Sure, there has been sadness. My Dad died last July. He was 92 years old. I miss him. I’ll always miss him. But, sadness at the passing of someone who is elderly and in the grips of dementia is always mixed. I will miss him, but I am also joyful that he could let go, move on, and no longer be held by the pain and fear that had become his life. Yeah, I got laid off. But, I got laid off from a job in Minnesota at a really unhealthy workplace where rumors, put downs, lying, and just generally disrespectful behaviors were the norm and wound up through a series of events finding myself working for a good friend on an incredible creative project and back home in Wisconsin.

It’s been a year for being open to possibilities.

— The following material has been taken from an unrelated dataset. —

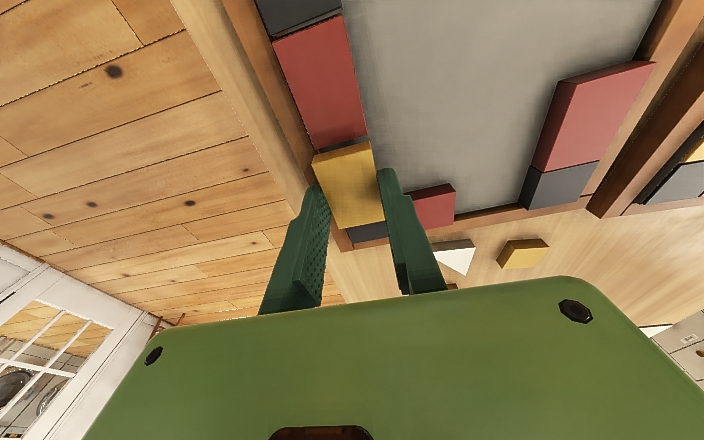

Last January a severe allergic reaction to a new medication for my epilepsy led to my doctor and I pursuing options beyond medications. In July I found myself at Mayo in the epilepsy monitoring unit. I started my visit on the anniversary of my Mom’s passing. I ended it a week later just after my Dad died by making the decision to honor them both by getting a vagus nerve stimulator implanted. I came back a week later and had the little device that is changing my life implanted close to my heart, reminding me of them. Now, it sends a stimulus through my vagus nerve every three minutes and, along with my medication, is controlling my seizures and making life normal again. My energy is back. It’s been months since I’ve woken up in the morning to a headache and sore tongue, and best of all my doctors and the state of Wisconsin agree that it’s safe for me to drive and live with the independence that a car provides when one lives in a small town.

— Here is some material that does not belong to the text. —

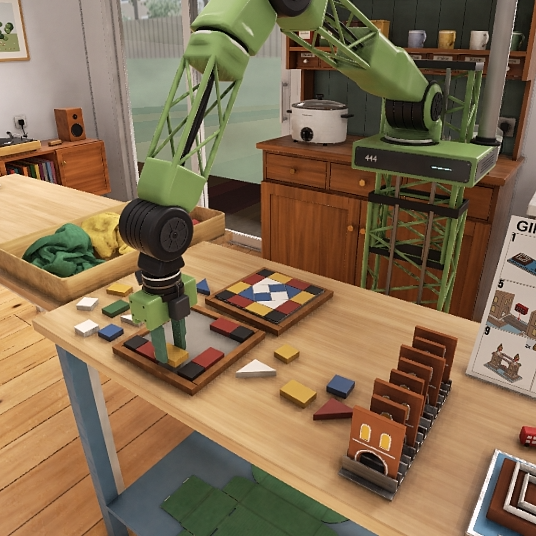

A lot of people have gone on about boredom and loneliness because of the pandemic and I confess that I’ve had some moments of wanting to get out too, but mostly I have to admit I’ve appreciated this time alone. I’ve been reminded of the joy in slowness and the importance of creative space. I took guitar lesson for awhile, long enough to give me some basics to work with and to continue to teach myself. I’ve started to work on becoming an author of children’s books. Now that it’s spring I just started doing a little volunteering at Taliesin. I’ve been reading a lot more, continuing to write here, doing a little drawing too. How could I be bored or seeking something else when I am given the opportunity to find the creative space? The world runs us too fast and I am thankful that we’ve slowed down for the moment. It is sad that it took a pandemic to slow us, but I can only hope that we find some lessons about caring for our creative selves from this experience.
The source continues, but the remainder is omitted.